En efecto, aunque numerosos emperadores habían muerto degollados, estrangulados o envenenados, aunque magistrados y emperadores habían sido perseguidos sin tregua con proscripciones y exilios, aunque la mima capital había sido testigo del encuentro de bandos enemigos, la gran mayoría de los habitantes del Imperio gozaba de los inapreciables privilegios de la seguridad en las fronteras y de la calma en el interior.
Y, para todos los pueblos, la Urbe ejercía el papel de educadora: Era, reproduciendo una expresión de Plinio el Viejo, "maestra y discípula al mismo tiempo de todas las naciones".
La pax romana quería proteger la civilización a la cual Roma pertenecía: Había recogido la herencia de Grecia, de Oriente, de Cartago; mezcladas con su propio genio, cada una de estas civilizaciones habría de extenderse por la cuenca mediterránea y por Europa.
Roma infundió su amor por el orden, su pasión por la unidad. A cada pueblo conquistado le enseñó lo que era el concepto de Estado, dándoles el ejemplo de una organización de la cual conservarían la nostalgia.

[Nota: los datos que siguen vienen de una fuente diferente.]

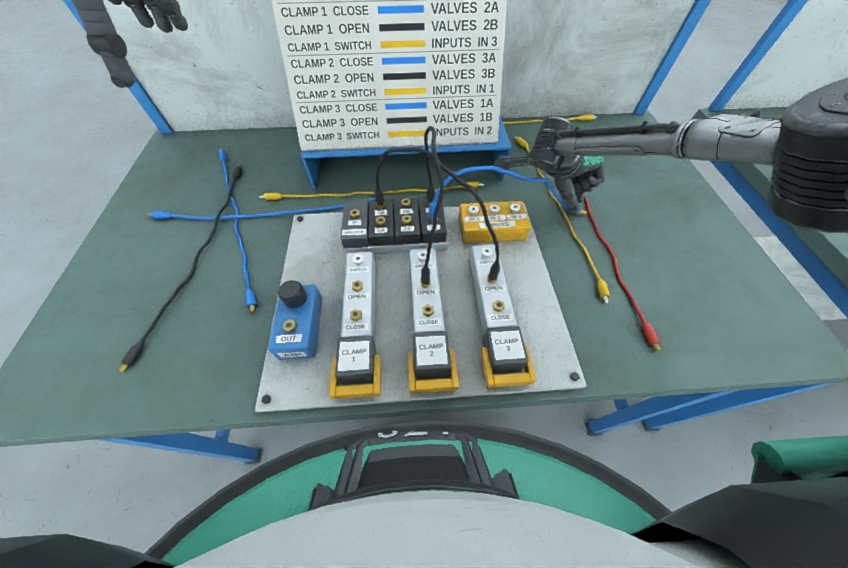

Tanto con su administración como con su lengua, Roma le imprimiría un carácter que ya no se borraría.
Así, la paz romana reinaba en las provincias, no sólo cuando en la capital reinaban príncipes prudentes, como los Antoninos, sino también cuando la hacían los más insensatos, como Calígula o Cómodo.
Las bases de la buena administración que permitió esta estabilidad habían sido puestas por Augusto cuando, en el año 27 a. de J.C., distinguió las provincias senatoriales, administradas por magistrados provistos de un mandato del Senado, y las provincias imperiales, gobernadas por el emperador, el cual se hacía representar por lugartenientes o legados elegidos por él mismo.
Algunos territorios lejanos y turbulentos, como por ejemplo Judea, estaban sometidos a la autoridad de los procuradores que recibían directamente su poder del emperador.
En cada provincia romana, una asamblea compuesta por representantes de las ciudades más importantes, ejercía un cierto control sobre la administración de los gobernadores. Enviaba delegaciones al emperador y llegaría en su impulso hasta intentar procesar a los legados imperiales.
Sin embargo, reclutados sus componentes entre una burguesía muy afecta a Roma, las asambleas provinciales eran, más que portavoces de reivindicaciones, instrumentos de propaganda romana.
Mientras que bajo la República eran frecuentes los abusos de poder por parte de gobernadores sometidos a un control poco eficaz, el Imperio vigilaba a sus funcionarios de una manera más activa.
Estas asambleas se contentaban con regular, dentro de sus territorios, los diferentes intereses de las ciudad, con atender las quejas contra los magistrados locales y con garantizar los privilegios comerciales y jurídicos de sus conciudadanos.
El ejército tenía una misión poco importante; solamente las provincias imperiales estaban dotadas de numerosos contigentes, por estar situadas cerca de las fronteras o hallarse insuficientemente pacificadas.
Y Roma conoció muy pocas rebeliones nacionales. En general, reinaba una paz profunda; los gobernadores, apoyados en el prestigio de Roma, se contentaban con vigilar la vida de su provincia.